Denis Poisson Institute (IDP)

The Denis Poisson Institute (IDP) is a Mathematics and Theoretical Physics laboratory located on the campuses of the Universities of Orléans and Tours. It was created when the Denis Poisson Federation, which included the Orléans Mathematics Laboratory (MAPMO) and the Tours Mathematics and Theoretical Physics Laboratory (LMPT), was transformed into a UMR in 2018. It brings together professors and researchers in mathematics and theoretical physics from the Centre - Val de Loire region. The Institute, which is organised into 4 teams, develops high-quality research in mathematics and theoretical physics, both fundamental and applied, paying particular attention to the interfaces with other scientific disciplines and to industrial and societal applications.

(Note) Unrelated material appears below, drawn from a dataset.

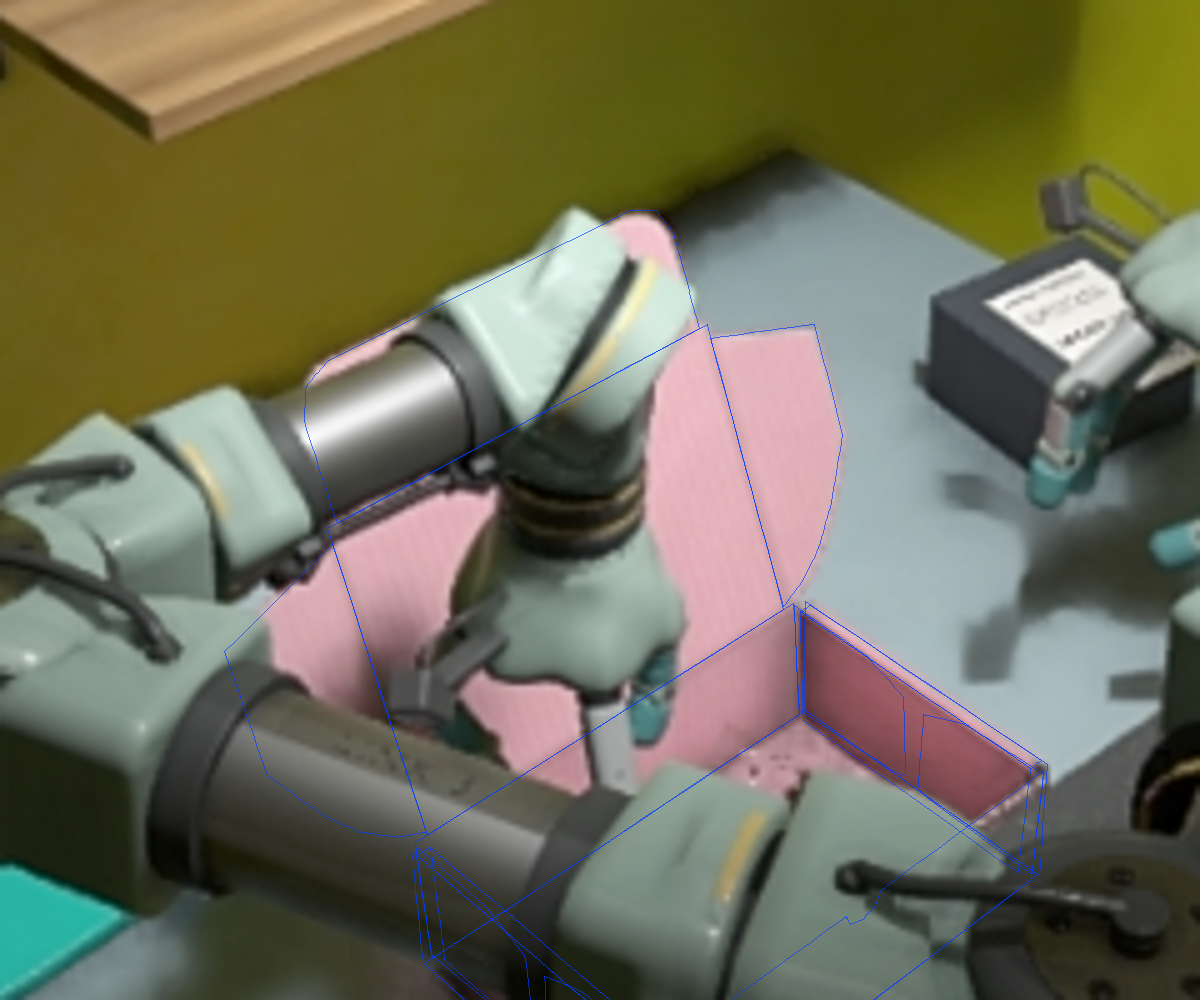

The presence of mathematicians and theoretical physicists in the same laboratory is an original feature of the national scene.

Research themes:

Theoretical physics:

Research focuses on three areas: gravitation on a classical or quantum scale, classical or quantum field theory (high-temperature superconductivity, gauge theories, protein folding, etc.), integrable systems and complex systems (conformal theories, spin chains, quantum chaos, statistical physics, etc.).

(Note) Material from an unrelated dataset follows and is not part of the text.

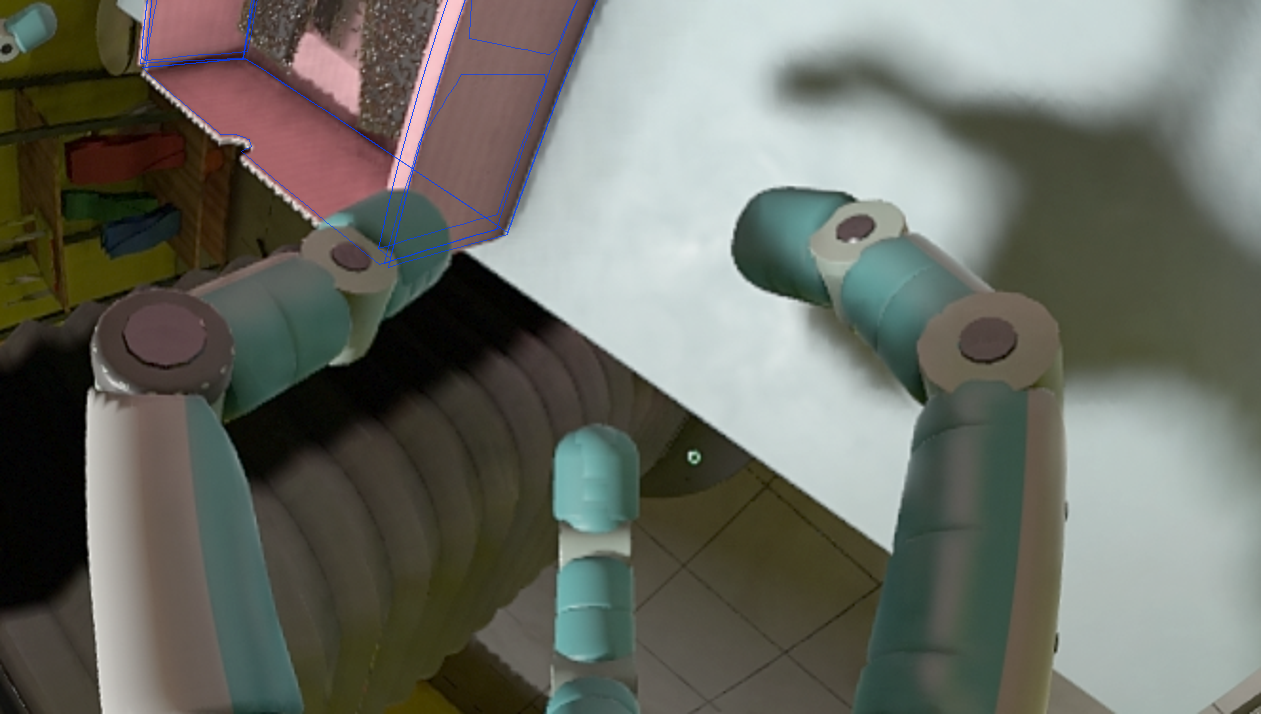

Partial differential equations-Modelling-Simulations:

Research topics cover a broad spectrum, including analysis and numerical analysis of different types of PDEs (conservation laws, elliptic and parabolic PDEs, dispersive equations, Hamilton-Jacobi equations), PDE control and optimal control, modelling and scientific computing, with applications in particular in image processing, life sciences, fluid mechanics, aerospace and road and pedestrian traffic.Analysis and geometry:

Research topics include harmonic analysis, complex analysis, PDE analysis, semi-classical analysis and spectral theory, operator algebras, C*-algebras, non-commutative geometry, dynamical systems, potential theory, Riemannian geometry, analysis on varieties, knot theory.

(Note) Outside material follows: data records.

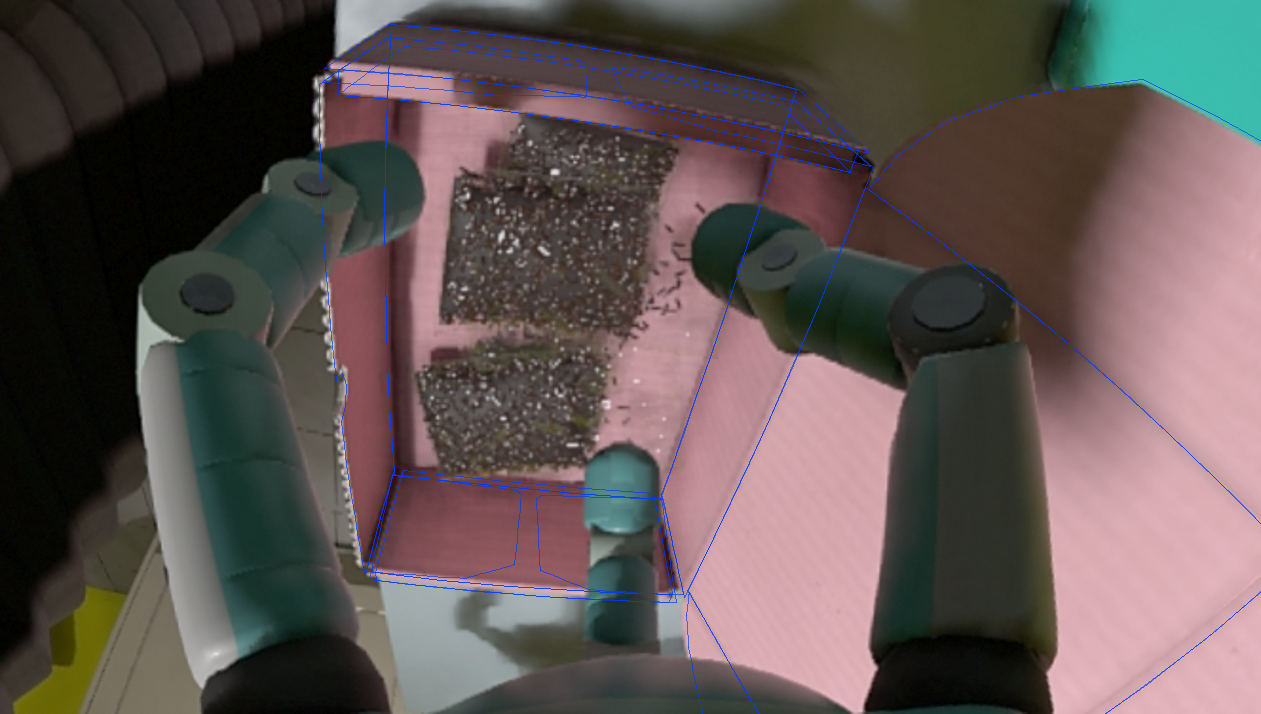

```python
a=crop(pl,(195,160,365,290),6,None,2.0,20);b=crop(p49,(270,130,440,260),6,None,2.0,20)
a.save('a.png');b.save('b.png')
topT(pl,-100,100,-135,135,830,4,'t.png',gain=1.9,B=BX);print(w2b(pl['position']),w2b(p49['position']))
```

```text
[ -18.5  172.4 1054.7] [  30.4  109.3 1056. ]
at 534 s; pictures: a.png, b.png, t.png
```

Statistics, probability, algebra, combinatory and ergodic theory:

The team's research includes non-parametric and functional statistics, with various applications; random walks, random trees, stochastic differential equations and statistical mechanics; representation theory and additive theory; combinatorial number theory, flows on varieties of negative curvature. There are close links between probabilists and algebraists around conditional random walks.